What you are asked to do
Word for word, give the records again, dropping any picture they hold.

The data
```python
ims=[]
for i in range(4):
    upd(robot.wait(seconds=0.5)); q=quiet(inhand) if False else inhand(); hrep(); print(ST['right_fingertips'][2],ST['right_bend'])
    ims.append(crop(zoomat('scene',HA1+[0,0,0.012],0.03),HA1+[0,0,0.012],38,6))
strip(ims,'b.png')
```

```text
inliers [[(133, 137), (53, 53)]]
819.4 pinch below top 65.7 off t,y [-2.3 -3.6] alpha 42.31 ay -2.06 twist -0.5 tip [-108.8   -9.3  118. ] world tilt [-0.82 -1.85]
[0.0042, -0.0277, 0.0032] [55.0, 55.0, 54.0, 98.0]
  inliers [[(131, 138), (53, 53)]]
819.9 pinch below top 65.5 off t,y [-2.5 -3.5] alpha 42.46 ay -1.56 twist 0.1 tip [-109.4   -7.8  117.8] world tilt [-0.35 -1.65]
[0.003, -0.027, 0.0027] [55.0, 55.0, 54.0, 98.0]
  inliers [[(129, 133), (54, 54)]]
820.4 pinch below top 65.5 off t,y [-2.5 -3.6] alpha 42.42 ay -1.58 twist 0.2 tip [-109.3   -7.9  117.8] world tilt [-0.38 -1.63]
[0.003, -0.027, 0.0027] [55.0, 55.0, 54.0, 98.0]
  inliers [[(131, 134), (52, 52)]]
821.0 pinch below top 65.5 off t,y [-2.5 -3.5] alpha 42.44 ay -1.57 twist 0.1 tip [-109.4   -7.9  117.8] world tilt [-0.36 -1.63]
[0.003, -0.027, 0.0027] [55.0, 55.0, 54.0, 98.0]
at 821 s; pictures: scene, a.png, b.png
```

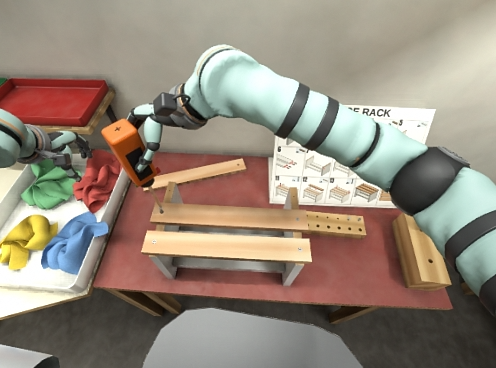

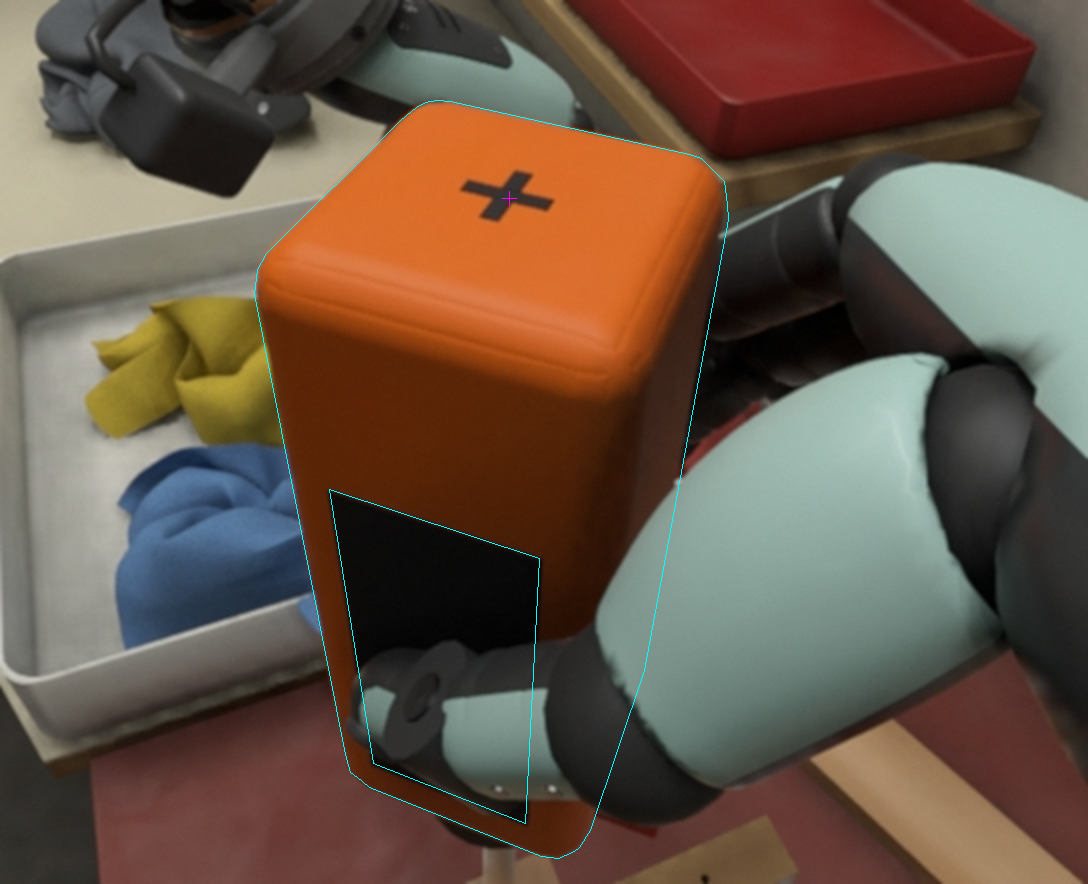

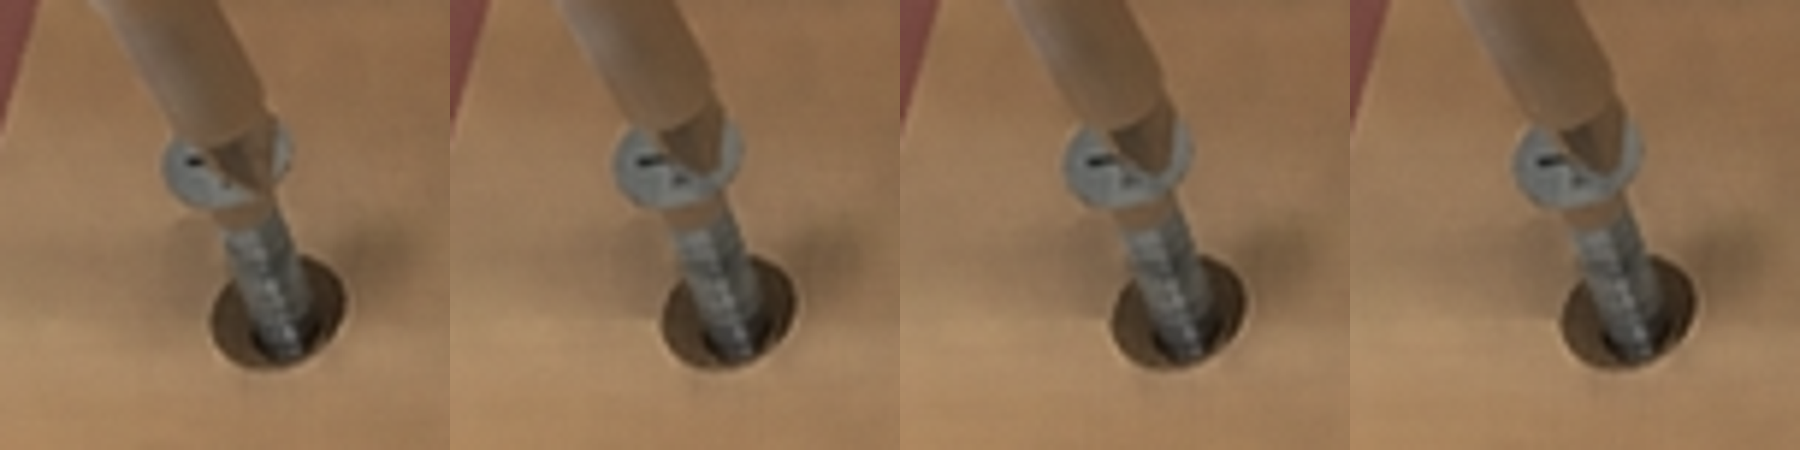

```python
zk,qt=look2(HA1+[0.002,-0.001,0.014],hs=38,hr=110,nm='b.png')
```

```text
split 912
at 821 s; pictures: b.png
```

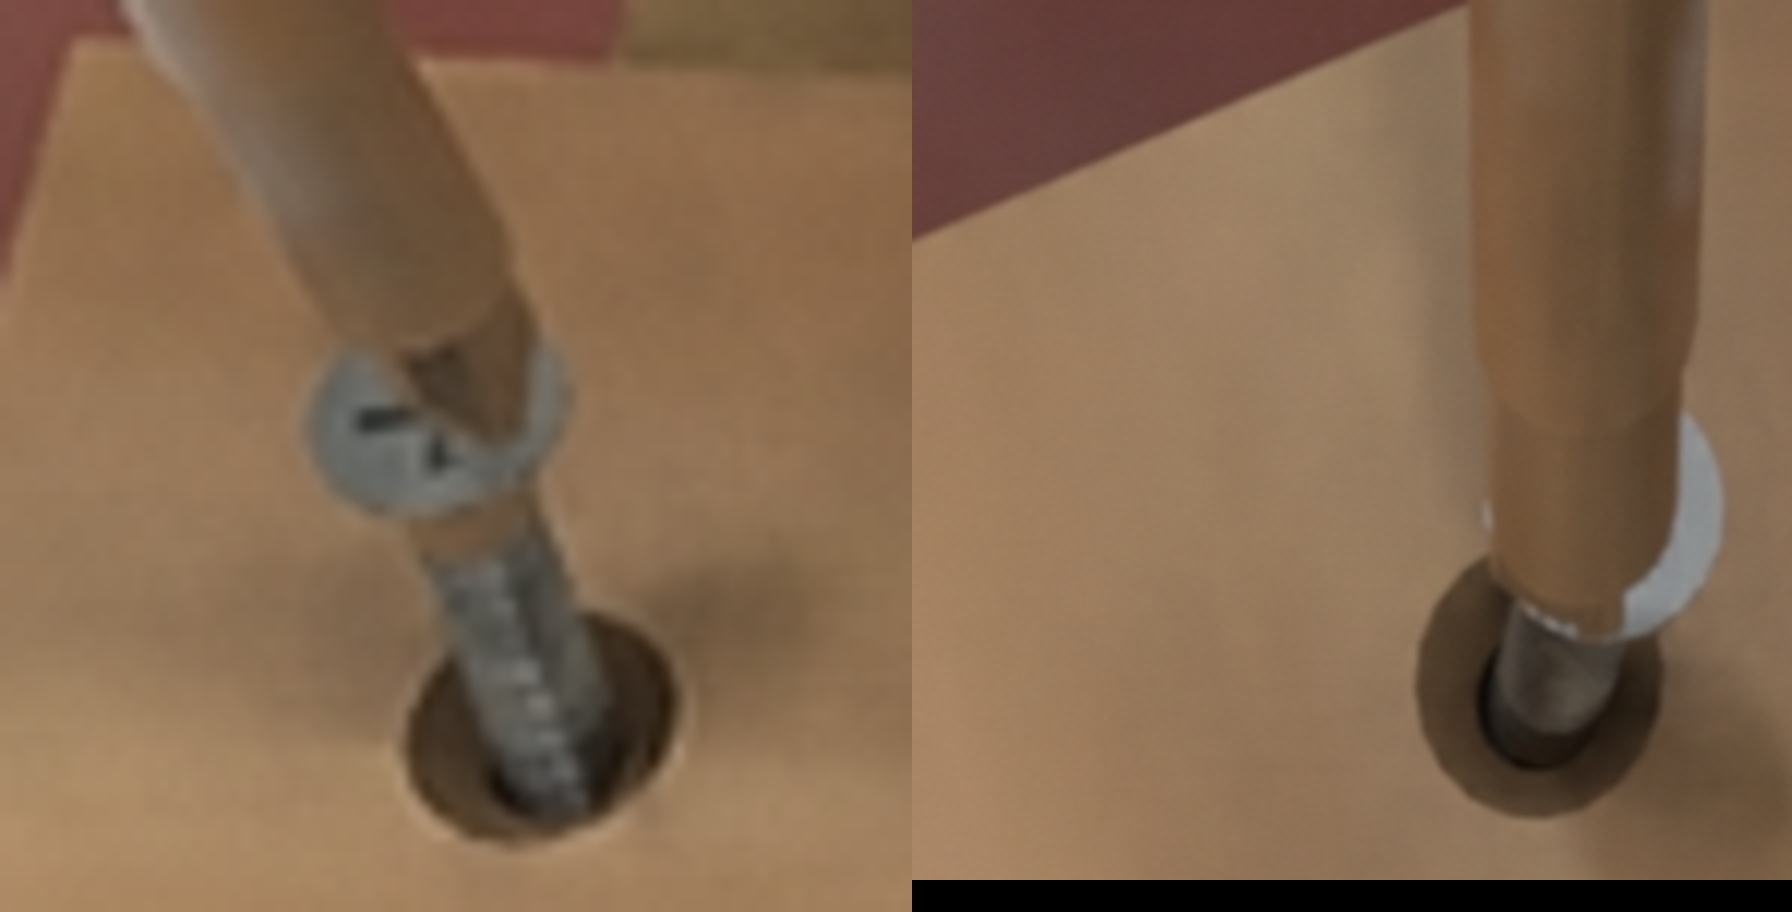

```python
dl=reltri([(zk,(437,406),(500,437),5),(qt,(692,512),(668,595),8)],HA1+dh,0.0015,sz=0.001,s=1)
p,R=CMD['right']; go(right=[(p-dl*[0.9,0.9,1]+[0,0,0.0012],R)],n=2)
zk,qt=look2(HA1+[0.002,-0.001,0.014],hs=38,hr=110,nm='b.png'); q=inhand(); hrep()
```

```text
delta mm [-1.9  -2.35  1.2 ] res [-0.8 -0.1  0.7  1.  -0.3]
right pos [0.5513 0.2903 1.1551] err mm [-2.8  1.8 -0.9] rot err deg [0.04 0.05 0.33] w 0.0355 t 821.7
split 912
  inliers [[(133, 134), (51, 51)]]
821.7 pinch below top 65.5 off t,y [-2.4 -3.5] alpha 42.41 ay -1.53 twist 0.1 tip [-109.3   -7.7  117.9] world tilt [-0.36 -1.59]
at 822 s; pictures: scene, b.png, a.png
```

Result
```python
ims=[]
for i in range(4):
    upd(robot.wait(seconds=0.5)); q=quiet(inhand) if False else inhand(); hrep(); print(ST['right_fingertips'][2],ST['right_bend'])
    ims.append(crop(zoomat('scene',HA1+[0,0,0.012],0.03),HA1+[0,0,0.012],38,6))
strip(ims,'b.png')
```

```text
inliers [[(133, 137), (53, 53)]]
819.4 pinch below top 65.7 off t,y [-2.3 -3.6] alpha 42.31 ay -2.06 twist -0.5 tip [-108.8   -9.3  118. ] world tilt [-0.82 -1.85]
[0.0042, -0.0277, 0.0032] [55.0, 55.0, 54.0, 98.0]
  inliers [[(131, 138), (53, 53)]]
819.9 pinch below top 65.5 off t,y [-2.5 -3.5] alpha 42.46 ay -1.56 twist 0.1 tip [-109.4   -7.8  117.8] world tilt [-0.35 -1.65]
[0.003, -0.027, 0.0027] [55.0, 55.0, 54.0, 98.0]
  inliers [[(129, 133), (54, 54)]]
820.4 pinch below top 65.5 off t,y [-2.5 -3.6] alpha 42.42 ay -1.58 twist 0.2 tip [-109.3   -7.9  117.8] world tilt [-0.38 -1.63]
[0.003, -0.027, 0.0027] [55.0, 55.0, 54.0, 98.0]
  inliers [[(131, 134), (52, 52)]]
821.0 pinch below top 65.5 off t,y [-2.5 -3.5] alpha 42.44 ay -1.57 twist 0.1 tip [-109.4   -7.9  117.8] world tilt [-0.36 -1.63]
[0.003, -0.027, 0.0027] [55.0, 55.0, 54.0, 98.0]
at 821 s; pictures: scene, a.png, b.png
```




```python
zk,qt=look2(HA1+[0.002,-0.001,0.014],hs=38,hr=110,nm='b.png')
```

```text
split 912
at 821 s; pictures: b.png
```


```python
dl=reltri([(zk,(437,406),(500,437),5),(qt,(692,512),(668,595),8)],HA1+dh,0.0015,sz=0.001,s=1)
p,R=CMD['right']; go(right=[(p-dl*[0.9,0.9,1]+[0,0,0.0012],R)],n=2)
zk,qt=look2(HA1+[0.002,-0.001,0.014],hs=38,hr=110,nm='b.png'); q=inhand(); hrep()
```

```text
delta mm [-1.9  -2.35  1.2 ] res [-0.8 -0.1  0.7  1.  -0.3]
right pos [0.5513 0.2903 1.1551] err mm [-2.8  1.8 -0.9] rot err deg [0.04 0.05 0.33] w 0.0355 t 821.7
split 912
  inliers [[(133, 134), (51, 51)]]
821.7 pinch below top 65.5 off t,y [-2.4 -3.5] alpha 42.41 ay -1.53 twist 0.1 tip [-109.3   -7.7  117.9] world tilt [-0.36 -1.59]
at 822 s; pictures: scene, b.png, a.png
```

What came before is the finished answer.